Research tools and architectural considerations for future GNSS receivers

Abstract

Satellite navigation has emerged to be one of our every-day technologies, like wireless communication. The U.S. based Global Positioning System, better known as GPS, was the first system to serve civilian users. Today, GPS is under modernization, Europe has devoted a lot of effort to build their own system, called Galileo, and activities around Russian GLONASS system are also being re-initiated. The users benefit of having multiple systems with more satellites available. This can be made possible by the receiver, which should be able to process the new modulations and frequencies introduced in modern navigation signals. This thesis is about receivers for future Global Navigation Satellite System (GNSS).
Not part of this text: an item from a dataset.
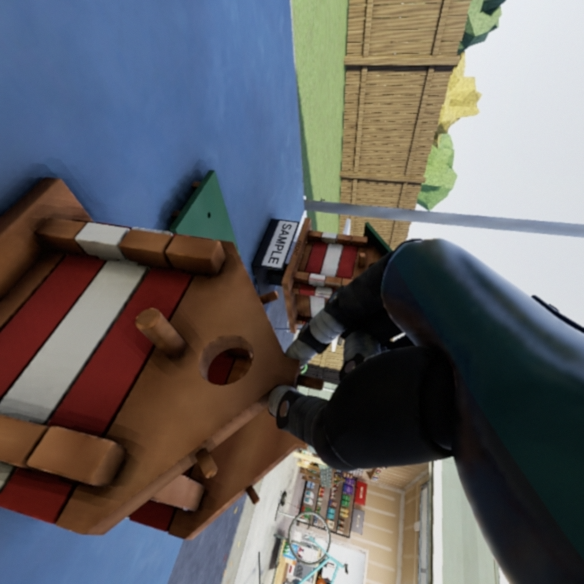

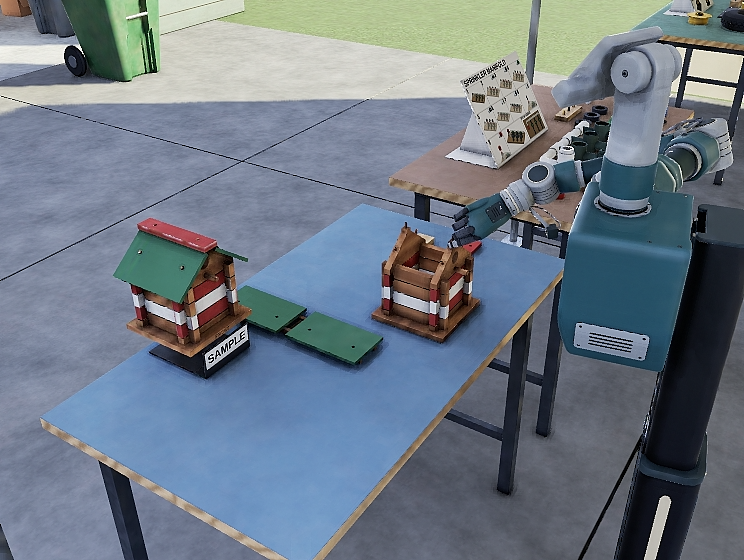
Especially the focus is on baseband issues of a combined GPS and Galileo receiver, with exploiting their similar Code Division Multiple Access (CDMA) signal structure and shared frequency bands. The work presented in this thesis deals with the tools for research and development of such a receivers, and outlines the potential future receiver architectures. For the research community the biggest advantage in receiver simulators would be having a standardized research environment, enabling the fair comparison of the results from different studies, e.g. in the area of multipath mitigation. The Software Defined Radio (SDR) has been discussed in context on GNSS receivers before, in this thesis an overview of the current situation is given with discussion on hardware and software trade-offs. Hardware engines are still dominating in commercial receivers, but more flexible SDR architectures are emerging in research tools. Last, a novel approach of using a multicore processing platform architecture for GNSS receiver implementation is presented. This approach is seen to have a great potential in future receivers, especially since it could also be used to realize other technologies, like wireless communication, in the same device.